But bear this in mind: achieving control over a company of one requires more than just using the core skill you are hired for. It also requires proficiency at sales, marketing, project management, and client retention. Whereas most normal corporate workers can be hyperfocused on a single skill, companies of one, even within a larger business, need to be generalists who are good at several things—often all at once.
Companies of one work best under constraints—because that’s where creativity and ingenuity thrive. Companies like Basecamp have a four-day workweek during the summer (no work on Fridays) because it helps them prioritize what’s important to work on and what they can let go of. The key for their employees is to figure out how to work smarter to accomplish tasks with the time they’ve got, not just harder. Companies of one question their systems, processes, and structure to become more efficient and to achieve more with the same number of employees and fewer hours of work.

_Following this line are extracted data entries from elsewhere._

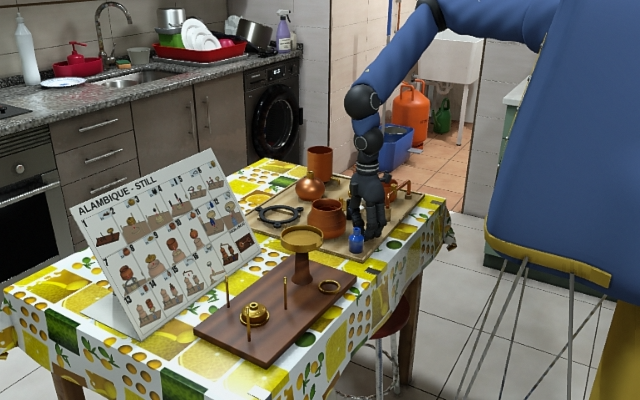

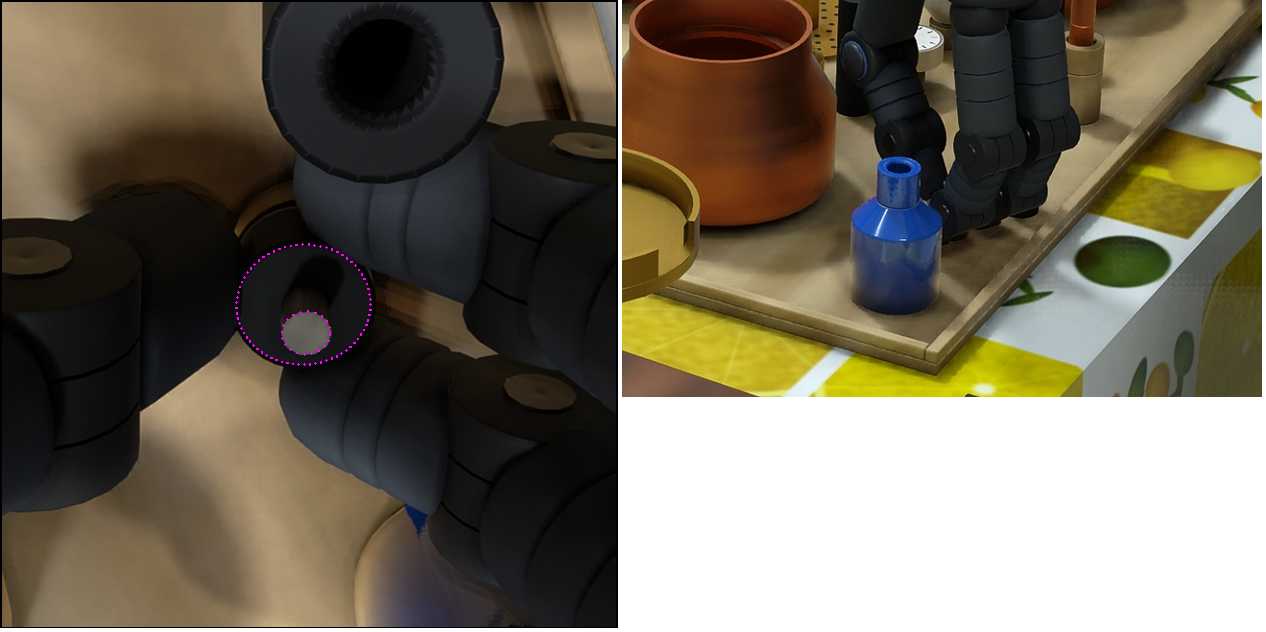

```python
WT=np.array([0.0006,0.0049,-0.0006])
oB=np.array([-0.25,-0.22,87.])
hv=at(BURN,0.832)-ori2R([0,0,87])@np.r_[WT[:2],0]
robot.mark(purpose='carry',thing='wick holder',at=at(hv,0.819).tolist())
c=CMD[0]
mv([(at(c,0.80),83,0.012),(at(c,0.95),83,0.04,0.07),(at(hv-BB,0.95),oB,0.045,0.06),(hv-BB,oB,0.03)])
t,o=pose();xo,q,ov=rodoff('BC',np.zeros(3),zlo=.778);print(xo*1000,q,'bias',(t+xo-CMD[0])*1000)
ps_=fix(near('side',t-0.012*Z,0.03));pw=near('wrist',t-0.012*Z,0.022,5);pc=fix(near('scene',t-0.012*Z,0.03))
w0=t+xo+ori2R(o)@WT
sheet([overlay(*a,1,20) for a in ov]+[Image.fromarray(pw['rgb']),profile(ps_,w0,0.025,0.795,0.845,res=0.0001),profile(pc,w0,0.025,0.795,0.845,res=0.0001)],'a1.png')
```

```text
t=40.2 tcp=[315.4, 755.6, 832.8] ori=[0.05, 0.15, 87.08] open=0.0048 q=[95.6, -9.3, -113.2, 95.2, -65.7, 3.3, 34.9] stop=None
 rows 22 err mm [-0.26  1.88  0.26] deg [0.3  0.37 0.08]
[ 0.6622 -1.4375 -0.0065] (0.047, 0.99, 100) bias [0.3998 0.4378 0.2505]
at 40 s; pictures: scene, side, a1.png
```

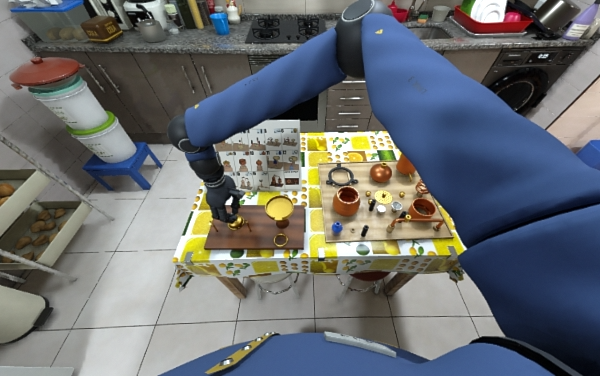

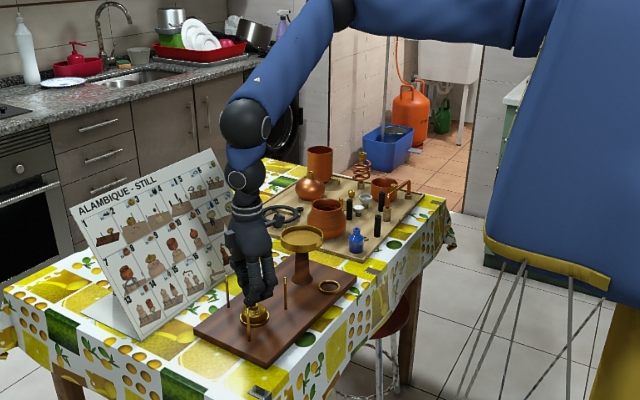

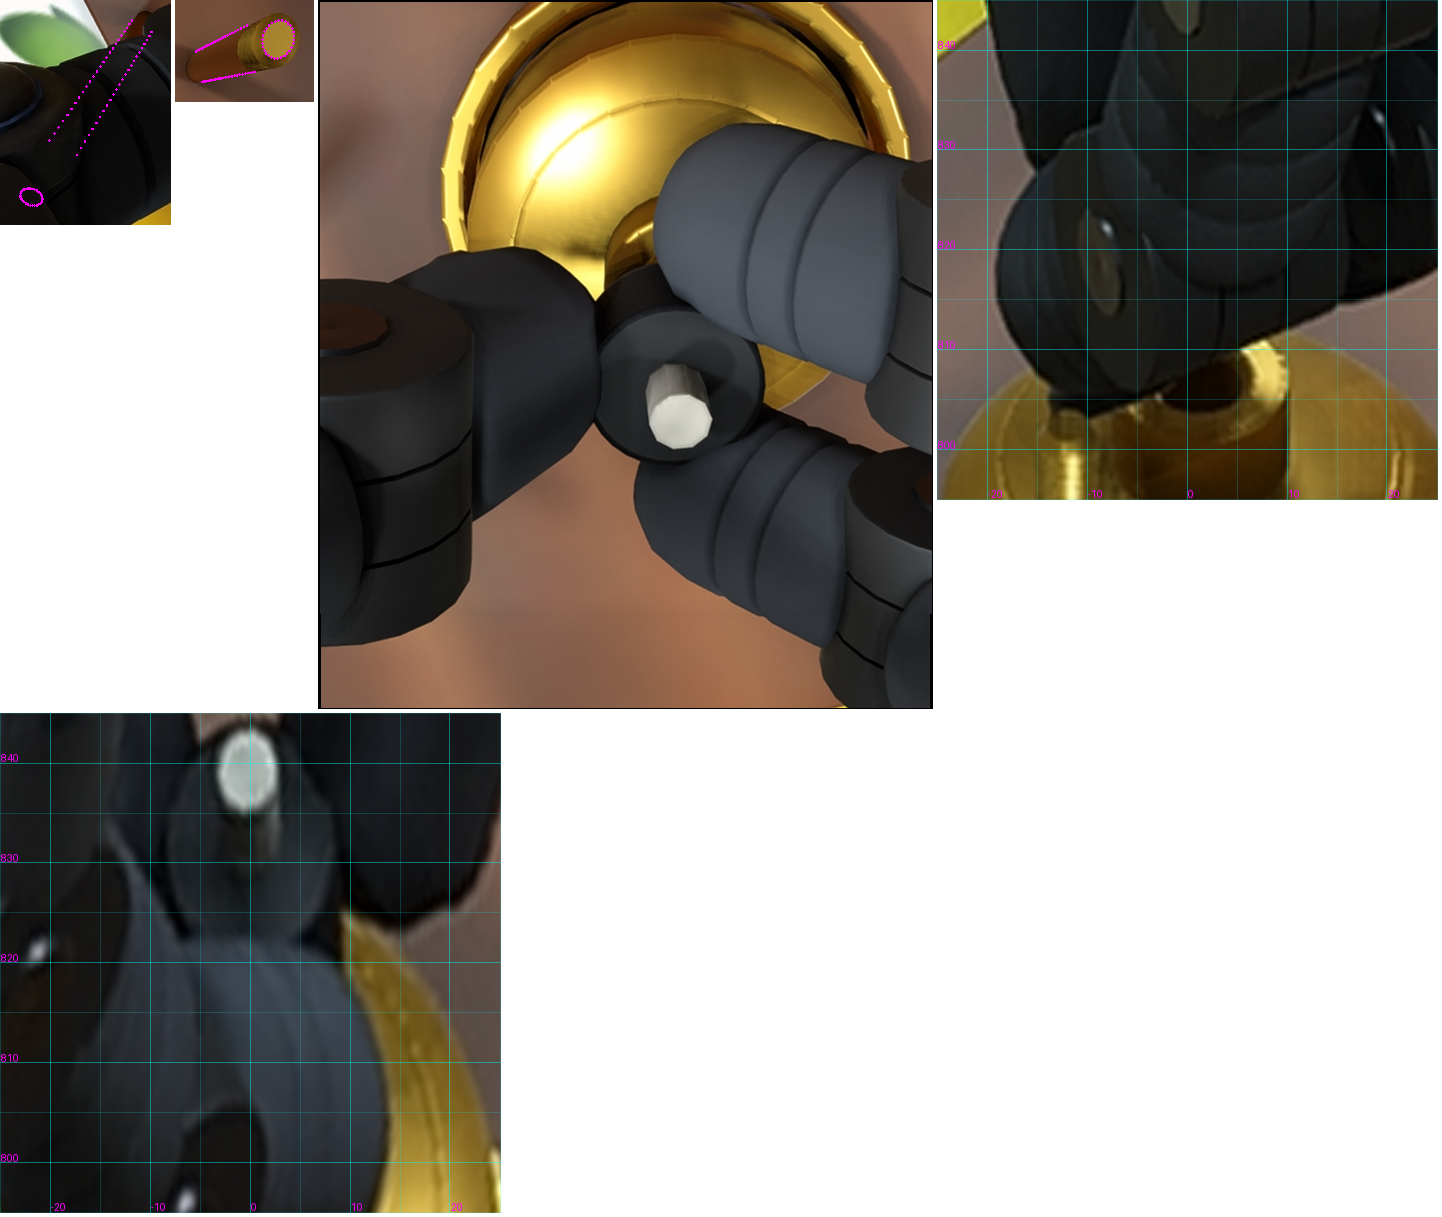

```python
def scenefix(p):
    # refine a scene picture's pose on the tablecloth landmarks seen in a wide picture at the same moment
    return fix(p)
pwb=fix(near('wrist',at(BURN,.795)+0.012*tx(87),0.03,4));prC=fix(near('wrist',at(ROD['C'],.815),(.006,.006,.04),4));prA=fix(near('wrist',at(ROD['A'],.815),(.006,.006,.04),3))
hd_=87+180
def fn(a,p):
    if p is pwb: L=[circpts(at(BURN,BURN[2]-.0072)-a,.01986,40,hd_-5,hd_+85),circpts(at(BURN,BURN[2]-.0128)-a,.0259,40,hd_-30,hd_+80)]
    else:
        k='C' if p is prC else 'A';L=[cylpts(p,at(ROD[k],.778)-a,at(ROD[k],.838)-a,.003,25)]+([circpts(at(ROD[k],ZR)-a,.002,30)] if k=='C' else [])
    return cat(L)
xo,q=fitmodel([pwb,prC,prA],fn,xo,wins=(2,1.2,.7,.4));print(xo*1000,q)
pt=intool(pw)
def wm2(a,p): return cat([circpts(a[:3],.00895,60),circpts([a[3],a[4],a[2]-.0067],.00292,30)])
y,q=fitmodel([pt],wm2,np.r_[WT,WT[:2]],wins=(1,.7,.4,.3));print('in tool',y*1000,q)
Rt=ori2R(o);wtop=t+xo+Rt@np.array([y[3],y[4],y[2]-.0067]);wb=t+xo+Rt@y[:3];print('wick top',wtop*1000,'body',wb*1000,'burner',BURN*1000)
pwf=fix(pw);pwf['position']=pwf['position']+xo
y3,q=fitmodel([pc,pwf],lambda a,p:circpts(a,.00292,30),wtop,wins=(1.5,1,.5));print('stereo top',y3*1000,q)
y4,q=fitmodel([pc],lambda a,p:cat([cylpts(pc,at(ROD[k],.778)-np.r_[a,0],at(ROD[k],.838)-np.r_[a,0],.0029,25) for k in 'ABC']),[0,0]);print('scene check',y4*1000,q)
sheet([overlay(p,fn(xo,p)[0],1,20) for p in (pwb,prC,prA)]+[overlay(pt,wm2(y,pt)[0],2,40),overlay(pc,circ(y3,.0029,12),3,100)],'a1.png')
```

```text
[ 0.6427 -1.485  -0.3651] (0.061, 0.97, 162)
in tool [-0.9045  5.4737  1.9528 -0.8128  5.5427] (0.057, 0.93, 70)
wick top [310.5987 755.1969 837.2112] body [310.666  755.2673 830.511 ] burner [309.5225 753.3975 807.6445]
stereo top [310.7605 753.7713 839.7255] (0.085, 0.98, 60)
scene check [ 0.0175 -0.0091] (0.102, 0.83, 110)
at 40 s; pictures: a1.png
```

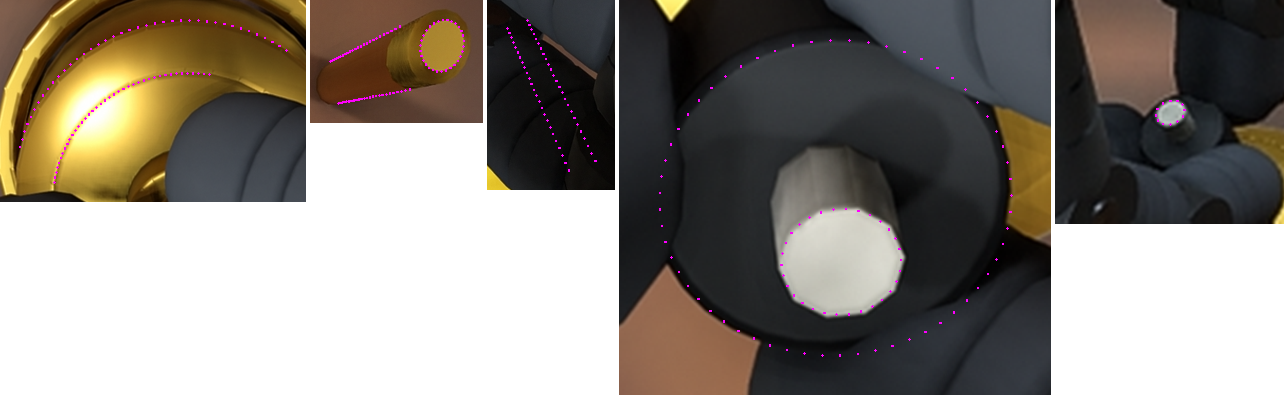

On the company intranet, Basecamp has a “weekend check-in” where employees can post photos of what they did on their three days off from work. This helps this remote-based company build connections between its employees, who are spread all over the globe.
Speed is not merely about frantically working faster. It’s about figuring out the best way to accomplish a task with new and efficient methods. This is the concept at work in the ROWE method: employees no longer have to work a set amount of time, but are rewarded when they finish their tasks faster. By being smarter at getting more work done faster when you work for yourself, you can create a more flexible schedule that fits work into your life in better ways.
Tasks that used to take Kaitlin days to accomplish in the open-office environment of the agency she worked at now take her only a few hours, because she’s figured out what needs to be in place to maximize her productivity. This gives her the space in her workday, when she’s not at peak productivity, to head to the gym or spend time with her newborn daughter. She’s able to accomplish eight hours of agency work in four hours of freelance work, freeing up half her day. She still works hard and sometimes has to work much longer as project deadlines loom, but she enjoys the reality that most of the time on her schedule is her own.
Another aspect of speed in a company of one is the ability to pivot quickly when a customer base or market changes. As a solo worker or small company, a company of one finds this much easier to do, because it has less infrastructure to cut through.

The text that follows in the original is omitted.